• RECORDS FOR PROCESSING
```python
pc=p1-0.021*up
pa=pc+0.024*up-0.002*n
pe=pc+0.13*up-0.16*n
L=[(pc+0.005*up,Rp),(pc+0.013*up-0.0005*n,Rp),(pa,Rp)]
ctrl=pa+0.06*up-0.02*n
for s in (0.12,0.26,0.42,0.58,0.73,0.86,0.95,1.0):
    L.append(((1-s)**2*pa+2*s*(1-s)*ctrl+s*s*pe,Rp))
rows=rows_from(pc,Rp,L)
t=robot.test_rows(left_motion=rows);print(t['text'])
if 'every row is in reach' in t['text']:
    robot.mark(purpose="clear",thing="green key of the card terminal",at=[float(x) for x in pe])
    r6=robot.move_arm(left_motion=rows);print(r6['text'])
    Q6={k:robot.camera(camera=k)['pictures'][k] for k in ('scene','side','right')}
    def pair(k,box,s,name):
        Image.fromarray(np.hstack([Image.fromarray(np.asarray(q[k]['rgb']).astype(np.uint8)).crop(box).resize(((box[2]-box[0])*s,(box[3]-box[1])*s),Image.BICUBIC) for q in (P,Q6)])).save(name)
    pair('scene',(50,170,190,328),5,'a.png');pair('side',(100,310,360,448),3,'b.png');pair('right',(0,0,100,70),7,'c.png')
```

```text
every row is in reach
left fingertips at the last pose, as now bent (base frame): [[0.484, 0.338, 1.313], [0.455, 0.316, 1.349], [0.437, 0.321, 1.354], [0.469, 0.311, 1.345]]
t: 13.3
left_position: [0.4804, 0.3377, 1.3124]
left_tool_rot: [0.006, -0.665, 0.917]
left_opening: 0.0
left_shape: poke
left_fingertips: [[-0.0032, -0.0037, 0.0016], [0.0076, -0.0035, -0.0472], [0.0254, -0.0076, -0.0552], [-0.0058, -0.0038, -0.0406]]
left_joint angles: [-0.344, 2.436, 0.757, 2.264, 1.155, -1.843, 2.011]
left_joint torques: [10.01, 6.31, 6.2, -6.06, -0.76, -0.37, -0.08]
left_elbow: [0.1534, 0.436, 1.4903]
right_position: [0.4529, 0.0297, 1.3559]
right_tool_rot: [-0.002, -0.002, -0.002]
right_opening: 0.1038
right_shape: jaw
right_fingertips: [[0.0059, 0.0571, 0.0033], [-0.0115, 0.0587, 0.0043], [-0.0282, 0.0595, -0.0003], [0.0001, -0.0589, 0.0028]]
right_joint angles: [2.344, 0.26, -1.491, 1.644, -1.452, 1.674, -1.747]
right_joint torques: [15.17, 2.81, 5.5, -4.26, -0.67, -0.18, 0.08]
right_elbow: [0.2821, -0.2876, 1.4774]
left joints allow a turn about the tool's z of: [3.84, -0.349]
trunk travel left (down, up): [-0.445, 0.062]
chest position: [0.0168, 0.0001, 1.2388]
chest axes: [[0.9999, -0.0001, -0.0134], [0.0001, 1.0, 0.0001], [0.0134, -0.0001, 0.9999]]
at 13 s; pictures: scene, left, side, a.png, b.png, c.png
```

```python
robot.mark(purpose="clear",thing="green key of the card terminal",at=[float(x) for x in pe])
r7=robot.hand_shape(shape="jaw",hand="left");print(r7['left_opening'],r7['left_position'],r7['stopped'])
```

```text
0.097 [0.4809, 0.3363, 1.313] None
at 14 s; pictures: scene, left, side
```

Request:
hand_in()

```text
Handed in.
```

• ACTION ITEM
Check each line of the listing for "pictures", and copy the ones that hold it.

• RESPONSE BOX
    Q6={k:robot.camera(camera=k)['pictures'][k] for k in ('scene','side','right')}
at 13 s; pictures: scene, left, side, a.png, b.png, c.png
at 14 s; pictures: scene, left, side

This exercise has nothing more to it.